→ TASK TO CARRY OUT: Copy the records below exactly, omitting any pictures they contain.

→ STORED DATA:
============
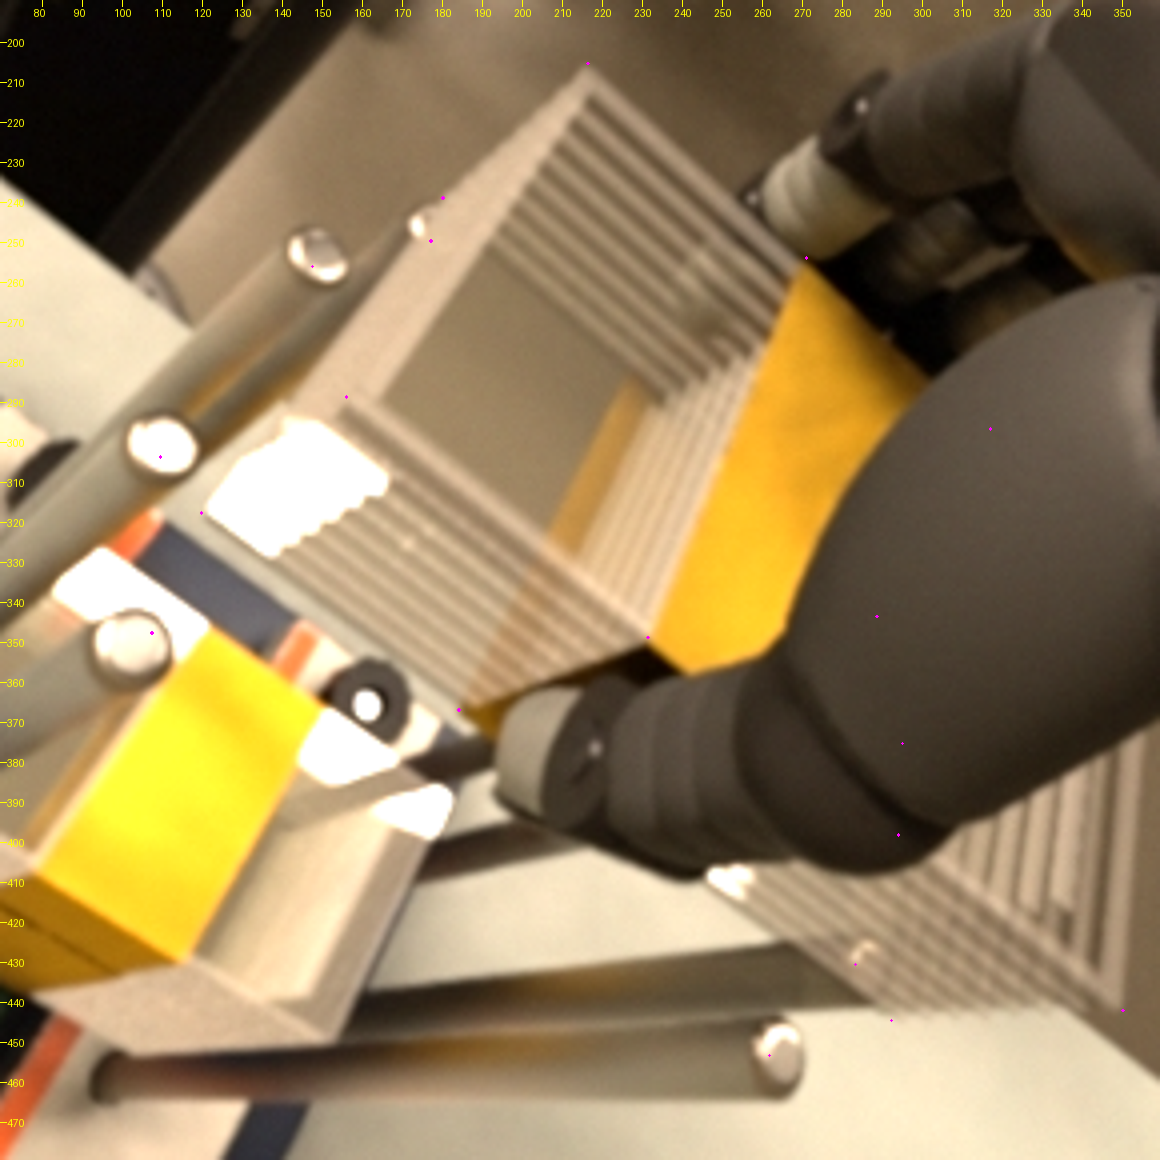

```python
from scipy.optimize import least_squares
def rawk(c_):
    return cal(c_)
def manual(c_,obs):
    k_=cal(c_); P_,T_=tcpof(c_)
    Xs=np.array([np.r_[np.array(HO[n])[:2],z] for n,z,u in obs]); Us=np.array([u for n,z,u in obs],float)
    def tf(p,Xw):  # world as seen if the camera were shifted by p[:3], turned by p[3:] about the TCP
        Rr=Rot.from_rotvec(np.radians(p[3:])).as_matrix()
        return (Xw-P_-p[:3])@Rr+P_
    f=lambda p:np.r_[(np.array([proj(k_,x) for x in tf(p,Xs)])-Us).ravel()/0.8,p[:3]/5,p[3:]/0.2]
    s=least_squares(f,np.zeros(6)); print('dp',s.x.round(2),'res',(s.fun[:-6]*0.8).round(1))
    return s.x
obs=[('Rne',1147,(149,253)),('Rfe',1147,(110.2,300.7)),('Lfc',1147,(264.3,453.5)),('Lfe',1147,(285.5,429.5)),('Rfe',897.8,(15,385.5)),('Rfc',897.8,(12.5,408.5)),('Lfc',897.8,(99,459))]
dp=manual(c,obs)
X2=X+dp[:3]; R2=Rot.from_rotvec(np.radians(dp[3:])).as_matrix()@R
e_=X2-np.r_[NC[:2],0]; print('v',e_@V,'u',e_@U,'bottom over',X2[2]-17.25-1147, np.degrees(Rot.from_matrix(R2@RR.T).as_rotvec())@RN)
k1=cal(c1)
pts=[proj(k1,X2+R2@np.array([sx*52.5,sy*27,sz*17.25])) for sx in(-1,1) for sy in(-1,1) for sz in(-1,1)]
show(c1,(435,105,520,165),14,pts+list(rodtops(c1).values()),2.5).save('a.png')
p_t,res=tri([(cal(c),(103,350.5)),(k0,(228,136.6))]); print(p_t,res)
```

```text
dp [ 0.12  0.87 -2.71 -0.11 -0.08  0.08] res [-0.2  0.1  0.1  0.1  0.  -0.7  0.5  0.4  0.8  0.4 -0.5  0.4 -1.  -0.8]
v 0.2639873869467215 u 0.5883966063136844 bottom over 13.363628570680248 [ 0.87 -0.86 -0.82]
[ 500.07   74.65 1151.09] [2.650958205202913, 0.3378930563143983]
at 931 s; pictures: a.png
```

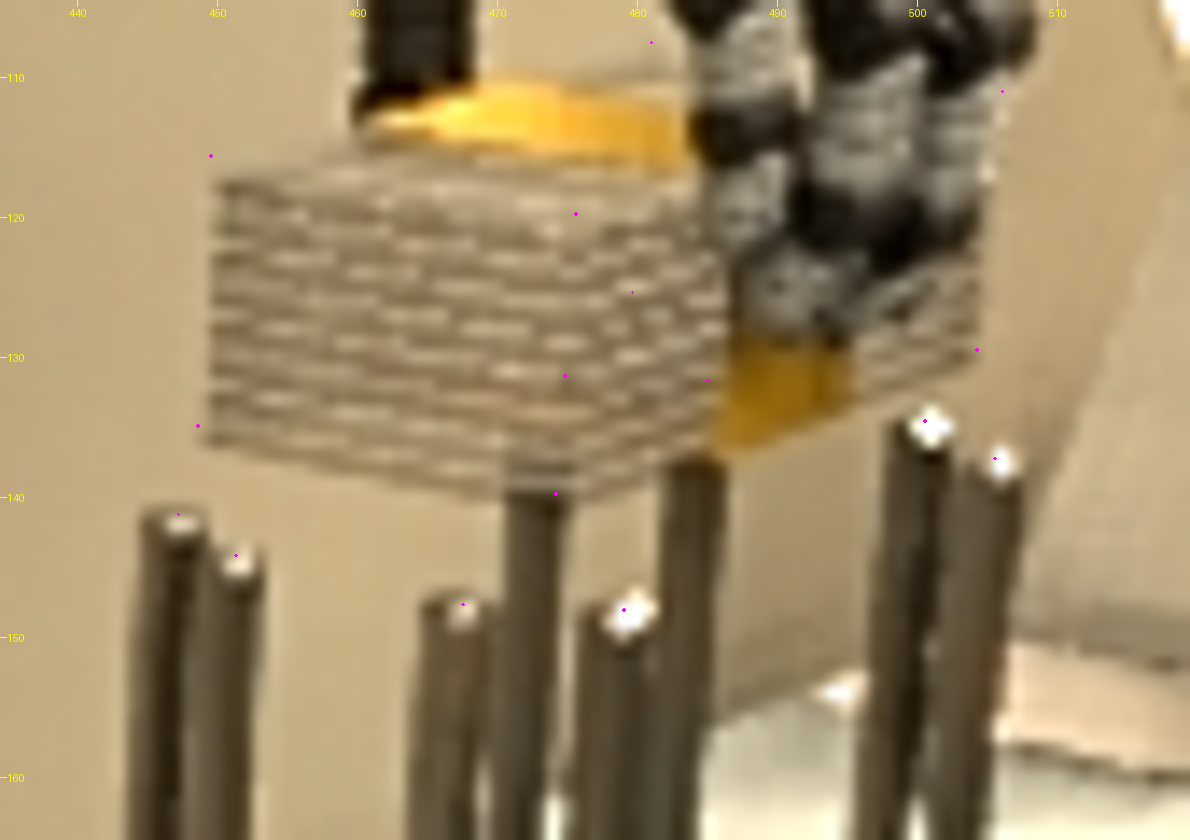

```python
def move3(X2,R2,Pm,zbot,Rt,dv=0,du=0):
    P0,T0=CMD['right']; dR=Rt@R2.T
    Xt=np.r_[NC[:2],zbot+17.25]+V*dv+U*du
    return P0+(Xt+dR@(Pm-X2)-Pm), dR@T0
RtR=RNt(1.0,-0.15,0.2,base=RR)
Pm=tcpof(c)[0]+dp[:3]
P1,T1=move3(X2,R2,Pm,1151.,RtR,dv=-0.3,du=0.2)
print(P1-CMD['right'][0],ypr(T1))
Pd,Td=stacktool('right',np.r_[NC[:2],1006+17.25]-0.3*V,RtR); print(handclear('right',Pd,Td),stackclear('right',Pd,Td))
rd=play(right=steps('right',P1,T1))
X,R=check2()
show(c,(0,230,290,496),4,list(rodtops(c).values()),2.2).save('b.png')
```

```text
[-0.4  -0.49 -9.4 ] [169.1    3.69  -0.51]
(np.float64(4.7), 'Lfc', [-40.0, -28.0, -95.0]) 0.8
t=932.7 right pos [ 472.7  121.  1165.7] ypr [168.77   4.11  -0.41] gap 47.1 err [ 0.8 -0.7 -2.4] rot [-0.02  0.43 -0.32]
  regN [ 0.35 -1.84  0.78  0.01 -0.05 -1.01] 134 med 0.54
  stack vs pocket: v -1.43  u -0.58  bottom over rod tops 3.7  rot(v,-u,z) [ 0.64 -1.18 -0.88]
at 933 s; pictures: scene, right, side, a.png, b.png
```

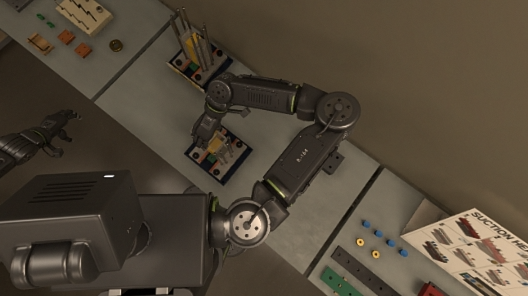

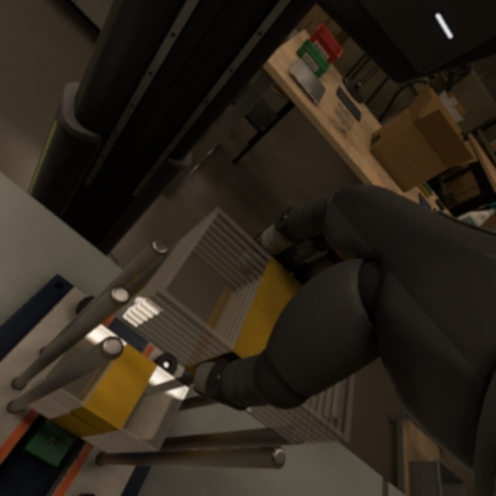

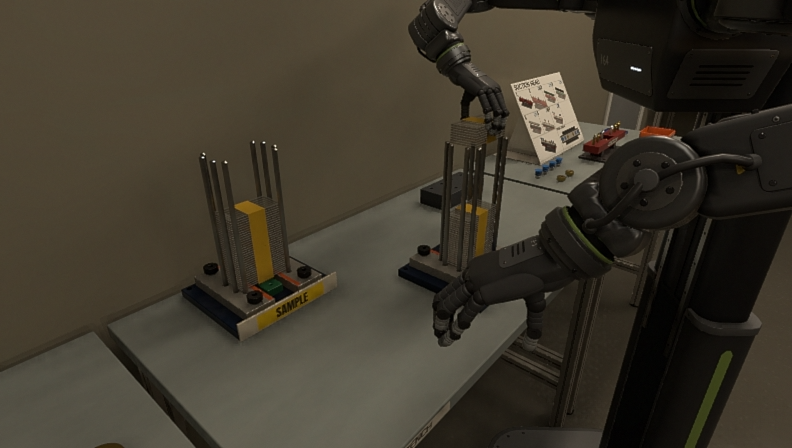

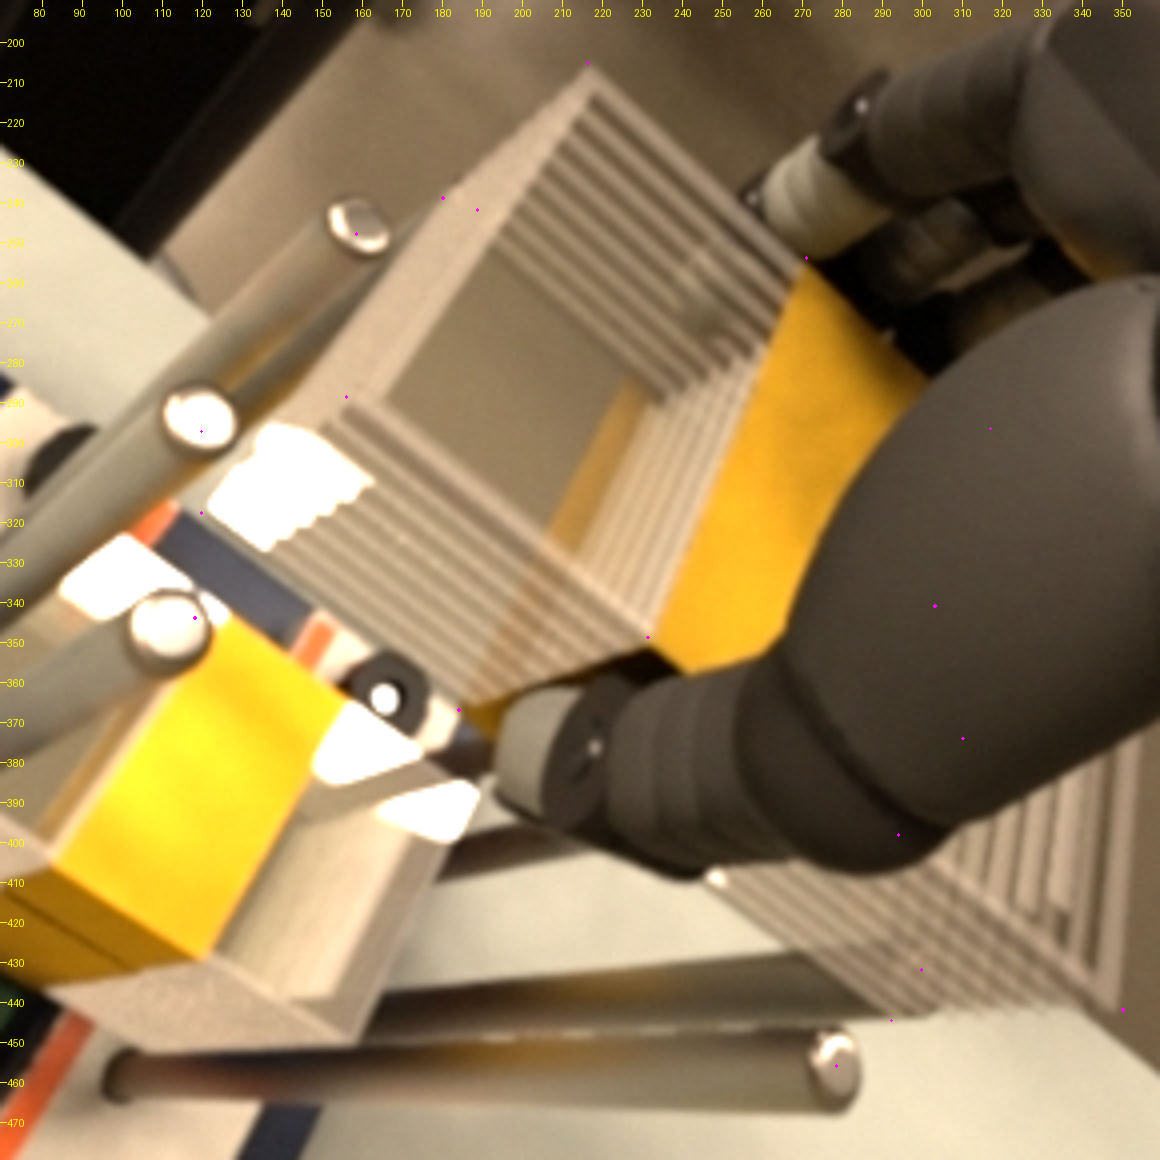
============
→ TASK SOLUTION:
```python
from scipy.optimize import least_squares
def rawk(c_):
    return cal(c_)
def manual(c_,obs):
    k_=cal(c_); P_,T_=tcpof(c_)
    Xs=np.array([np.r_[np.array(HO[n])[:2],z] for n,z,u in obs]); Us=np.array([u for n,z,u in obs],float)
    def tf(p,Xw):  # world as seen if the camera were shifted by p[:3], turned by p[3:] about the TCP
        Rr=Rot.from_rotvec(np.radians(p[3:])).as_matrix()
        return (Xw-P_-p[:3])@Rr+P_
    f=lambda p:np.r_[(np.array([proj(k_,x) for x in tf(p,Xs)])-Us).ravel()/0.8,p[:3]/5,p[3:]/0.2]
    s=least_squares(f,np.zeros(6)); print('dp',s.x.round(2),'res',(s.fun[:-6]*0.8).round(1))
    return s.x
obs=[('Rne',1147,(149,253)),('Rfe',1147,(110.2,300.7)),('Lfc',1147,(264.3,453.5)),('Lfe',1147,(285.5,429.5)),('Rfe',897.8,(15,385.5)),('Rfc',897.8,(12.5,408.5)),('Lfc',897.8,(99,459))]
dp=manual(c,obs)
X2=X+dp[:3]; R2=Rot.from_rotvec(np.radians(dp[3:])).as_matrix()@R
e_=X2-np.r_[NC[:2],0]; print('v',e_@V,'u',e_@U,'bottom over',X2[2]-17.25-1147, np.degrees(Rot.from_matrix(R2@RR.T).as_rotvec())@RN)
k1=cal(c1)
pts=[proj(k1,X2+R2@np.array([sx*52.5,sy*27,sz*17.25])) for sx in(-1,1) for sy in(-1,1) for sz in(-1,1)]
show(c1,(435,105,520,165),14,pts+list(rodtops(c1).values()),2.5).save('a.png')
p_t,res=tri([(cal(c),(103,350.5)),(k0,(228,136.6))]); print(p_t,res)
```

```text
dp [ 0.12  0.87 -2.71 -0.11 -0.08  0.08] res [-0.2  0.1  0.1  0.1  0.  -0.7  0.5  0.4  0.8  0.4 -0.5  0.4 -1.  -0.8]
v 0.2639873869467215 u 0.5883966063136844 bottom over 13.363628570680248 [ 0.87 -0.86 -0.82]
[ 500.07   74.65 1151.09] [2.650958205202913, 0.3378930563143983]
at 931 s; pictures: a.png
```


```python
def move3(X2,R2,Pm,zbot,Rt,dv=0,du=0):
    P0,T0=CMD['right']; dR=Rt@R2.T
    Xt=np.r_[NC[:2],zbot+17.25]+V*dv+U*du
    return P0+(Xt+dR@(Pm-X2)-Pm), dR@T0
RtR=RNt(1.0,-0.15,0.2,base=RR)
Pm=tcpof(c)[0]+dp[:3]
P1,T1=move3(X2,R2,Pm,1151.,RtR,dv=-0.3,du=0.2)
print(P1-CMD['right'][0],ypr(T1))
Pd,Td=stacktool('right',np.r_[NC[:2],1006+17.25]-0.3*V,RtR); print(handclear('right',Pd,Td),stackclear('right',Pd,Td))
rd=play(right=steps('right',P1,T1))
X,R=check2()
show(c,(0,230,290,496),4,list(rodtops(c).values()),2.2).save('b.png')
```

```text
[-0.4  -0.49 -9.4 ] [169.1    3.69  -0.51]
(np.float64(4.7), 'Lfc', [-40.0, -28.0, -95.0]) 0.8
t=932.7 right pos [ 472.7  121.  1165.7] ypr [168.77   4.11  -0.41] gap 47.1 err [ 0.8 -0.7 -2.4] rot [-0.02  0.43 -0.32]
  regN [ 0.35 -1.84  0.78  0.01 -0.05 -1.01] 134 med 0.54
  stack vs pocket: v -1.43  u -0.58  bottom over rod tops 3.7  rot(v,-u,z) [ 0.64 -1.18 -0.88]
at 933 s; pictures: scene, right, side, a.png, b.png
```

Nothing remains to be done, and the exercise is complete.